Achieving precise control of ultracold atomic gases requires a detailed understanding of atom loss mechanisms. Motivated by the anomalous three-body decay in a three-component Fermi gas reported in Ref. [1], this work investigates mechanisms that possibly contribute to the observed loss. The three-body Schrödinger equation is solved in the hyperspherical adiabatic representation with pairwise van der Waals interactions, and the $S$-matrix is obtained via the eigenchannel $R$-matrix method to compute recombination rate coefficients $K_3$ and two-body cross sections. At the magnetic field strength where the anomalous decay occurs, $K_3$ is unitary limited, exhibiting the threshold energy scaling $K_3(E)\propto E^{-1}$. Consequently, the thermally averaged $\langle K_3 \rangle$ acquires a temperature dependence. Because the experiment is performed in the degenerate regime, $\langle K_3 \rangle$ also explicitly depends on the per-spin densities through the per-spin Fermi energies $E_{F}^{(i)}\propto n_i^{2/3}$. As the gas is diluted and degeneracy is reduced, $\langle K_3 \rangle$ approaches the non-degenerate value and becomes a function of temperature only. Channel-resolved branching ratios and cross sections are folded into a Monte Carlo cascade simulation of secondary collisions and trap escape. The analysis indicates that typical three-body recombination events remove fewer than three atoms on average, and that the atom losses are primarily due to the ejection of secondary collision products, rather than the initial three-body recombination products. Therefore, a significant fraction of the released binding energy remains in the trapped ensemble as kinetic energy. Retained energy drives evaporative loss, offering a plausible, partial explanation for the anomalous decay.

Figures (8)

• Figure 1: Scattering lengths $a(B)/r_{\rm vdW}$ for each spin pair as a function of magnetic field strength. The curves show the magnetic-field dependence of the two-body scattering lengths between the three lowest spin states of $^6$Li, expressed in units of the van der Waals length $r_{\rm vdW}$. Data adapted from Ref. Zurn2013.

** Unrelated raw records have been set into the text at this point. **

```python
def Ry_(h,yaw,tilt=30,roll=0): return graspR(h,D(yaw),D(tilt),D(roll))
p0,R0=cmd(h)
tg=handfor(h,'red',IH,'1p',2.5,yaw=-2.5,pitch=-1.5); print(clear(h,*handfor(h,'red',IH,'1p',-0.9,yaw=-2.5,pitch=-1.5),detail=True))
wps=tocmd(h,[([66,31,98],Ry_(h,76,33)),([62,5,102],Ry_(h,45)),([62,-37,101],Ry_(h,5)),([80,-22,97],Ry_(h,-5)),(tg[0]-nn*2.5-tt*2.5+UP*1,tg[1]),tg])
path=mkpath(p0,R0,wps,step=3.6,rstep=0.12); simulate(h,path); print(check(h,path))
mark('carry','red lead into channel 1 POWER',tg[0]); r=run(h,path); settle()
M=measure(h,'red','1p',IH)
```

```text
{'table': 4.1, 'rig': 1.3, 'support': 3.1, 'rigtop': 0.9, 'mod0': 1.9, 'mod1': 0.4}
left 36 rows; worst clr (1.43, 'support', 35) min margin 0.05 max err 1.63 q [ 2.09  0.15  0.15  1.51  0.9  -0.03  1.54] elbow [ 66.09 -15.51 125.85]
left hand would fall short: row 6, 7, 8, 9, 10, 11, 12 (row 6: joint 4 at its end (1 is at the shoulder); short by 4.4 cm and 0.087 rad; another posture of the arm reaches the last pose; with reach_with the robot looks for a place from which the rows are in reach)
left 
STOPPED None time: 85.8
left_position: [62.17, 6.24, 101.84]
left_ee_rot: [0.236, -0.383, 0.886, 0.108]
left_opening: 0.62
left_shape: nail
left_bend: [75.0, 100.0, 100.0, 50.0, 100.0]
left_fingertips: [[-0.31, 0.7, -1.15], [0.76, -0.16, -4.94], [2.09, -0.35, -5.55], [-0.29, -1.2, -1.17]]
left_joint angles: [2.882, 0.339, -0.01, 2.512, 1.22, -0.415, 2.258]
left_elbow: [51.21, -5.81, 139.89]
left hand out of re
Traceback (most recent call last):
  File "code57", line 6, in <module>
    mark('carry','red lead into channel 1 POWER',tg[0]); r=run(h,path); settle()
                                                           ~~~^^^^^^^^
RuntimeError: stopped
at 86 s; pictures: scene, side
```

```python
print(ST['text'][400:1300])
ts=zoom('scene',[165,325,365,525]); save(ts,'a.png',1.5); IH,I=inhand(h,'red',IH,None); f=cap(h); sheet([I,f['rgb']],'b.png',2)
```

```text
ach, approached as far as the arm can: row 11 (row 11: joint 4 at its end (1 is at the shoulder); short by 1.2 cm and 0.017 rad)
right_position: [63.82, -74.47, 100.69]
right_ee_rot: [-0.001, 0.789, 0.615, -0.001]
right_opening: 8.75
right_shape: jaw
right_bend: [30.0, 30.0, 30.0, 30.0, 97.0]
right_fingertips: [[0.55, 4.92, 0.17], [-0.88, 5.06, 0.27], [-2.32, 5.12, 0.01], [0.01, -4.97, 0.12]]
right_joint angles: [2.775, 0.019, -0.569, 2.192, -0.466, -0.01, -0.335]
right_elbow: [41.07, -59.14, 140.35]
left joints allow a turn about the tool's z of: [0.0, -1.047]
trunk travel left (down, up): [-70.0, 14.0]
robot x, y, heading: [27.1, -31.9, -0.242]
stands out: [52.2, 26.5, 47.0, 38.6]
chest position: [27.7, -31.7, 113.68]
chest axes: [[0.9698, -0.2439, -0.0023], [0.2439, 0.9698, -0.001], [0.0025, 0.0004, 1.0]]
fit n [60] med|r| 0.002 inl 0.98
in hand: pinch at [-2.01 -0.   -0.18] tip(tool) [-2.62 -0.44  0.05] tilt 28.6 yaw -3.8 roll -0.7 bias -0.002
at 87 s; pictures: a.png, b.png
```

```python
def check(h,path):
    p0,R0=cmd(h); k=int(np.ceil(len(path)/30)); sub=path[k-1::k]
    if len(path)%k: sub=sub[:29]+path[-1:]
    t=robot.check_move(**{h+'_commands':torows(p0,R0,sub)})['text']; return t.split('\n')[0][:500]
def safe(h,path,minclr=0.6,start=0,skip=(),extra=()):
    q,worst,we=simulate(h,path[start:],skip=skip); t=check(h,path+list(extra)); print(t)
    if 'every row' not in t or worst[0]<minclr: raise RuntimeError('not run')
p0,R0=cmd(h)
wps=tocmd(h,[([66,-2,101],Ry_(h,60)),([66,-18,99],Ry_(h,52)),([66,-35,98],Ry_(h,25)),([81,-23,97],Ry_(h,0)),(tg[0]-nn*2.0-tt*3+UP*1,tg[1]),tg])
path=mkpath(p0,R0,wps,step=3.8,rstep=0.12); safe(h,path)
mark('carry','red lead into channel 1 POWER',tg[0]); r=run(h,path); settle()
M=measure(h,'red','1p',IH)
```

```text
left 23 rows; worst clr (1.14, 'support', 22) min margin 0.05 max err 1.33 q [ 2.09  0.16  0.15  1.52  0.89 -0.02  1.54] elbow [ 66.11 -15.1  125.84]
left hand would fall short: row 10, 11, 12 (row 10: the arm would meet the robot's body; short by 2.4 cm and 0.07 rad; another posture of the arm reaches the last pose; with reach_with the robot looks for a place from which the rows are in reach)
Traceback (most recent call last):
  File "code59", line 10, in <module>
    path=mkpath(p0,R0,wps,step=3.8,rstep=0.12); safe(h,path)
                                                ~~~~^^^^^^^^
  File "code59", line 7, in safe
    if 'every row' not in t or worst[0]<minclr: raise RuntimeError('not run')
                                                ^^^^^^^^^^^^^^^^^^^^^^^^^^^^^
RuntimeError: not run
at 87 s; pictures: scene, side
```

• Figure 2: Effective three‐body hyperradial potentials $W_{\nu}(\rho)$ at $B = 690$ G. In the inset (zoomed-in region), the two deepest curves ($\nu=-2$ and $\nu=-1$) each asymptote at large $\rho$ to the negative binding energy of their respective Feshbach dimers, whereas the highest curve ($\nu=0$) merges into the three-atom continuum.
• Figure 3: Rescaled effective potentials $\xi^2_{\nu}(\rho)$ computed at $B = 690$ G. The dotted black line marks the Efimovian value $-s_0^2$ for three identical bosons, while the dashed black line indicates the universal coefficient $p_0^2 = 1$ associated with Efimov-like repulsion in a three-body system of distinguishable atoms. The two upper curves have been diabatized through a peak caused by an avoided crossing in the corresponding adiabatic potential energy curves.
• Figure 4: Rescaled effective potential $\xi_0^2(\rho)$ for the $\nu = 0$ channel at $B = 845$ G, where all pairwise scattering lengths are negative and large in magnitude. In the scale-free region $r_{\rm vdW} \ll \rho \ll |a_{ij}|$, the potential approximates the Efimovian form. At large $\rho$, it asymptotically approaches the free three-body continuum limit corresponding to $\lambda = 0$.
• Figure 5: Calculated binding energies of the first excited Efimov trimer and two-body dimer thresholds versus $B$, alongside experimental three-body radio-frequency association data from Lompe et al.Lompe2010b. Solid red and blue curves show the $(12)$ and $(23)$ dimer thresholds. The black, white, and gray solid curves with circular markers represent the calculated trimer binding energies obtained with the diagonal correction [\ref{['eq:3BP_dia']}], with three coupled channels [\ref{['eq:coupledequations']}], and without the diagonal correction. Black squares and red circles denote the experimental trimer binding energies extracted from Fig. 4 of Ref. Lompe2010b for the $\ket{1}$--$\ket{12}$ and $\ket{2}$--$\ket{23}$ initial mixtures.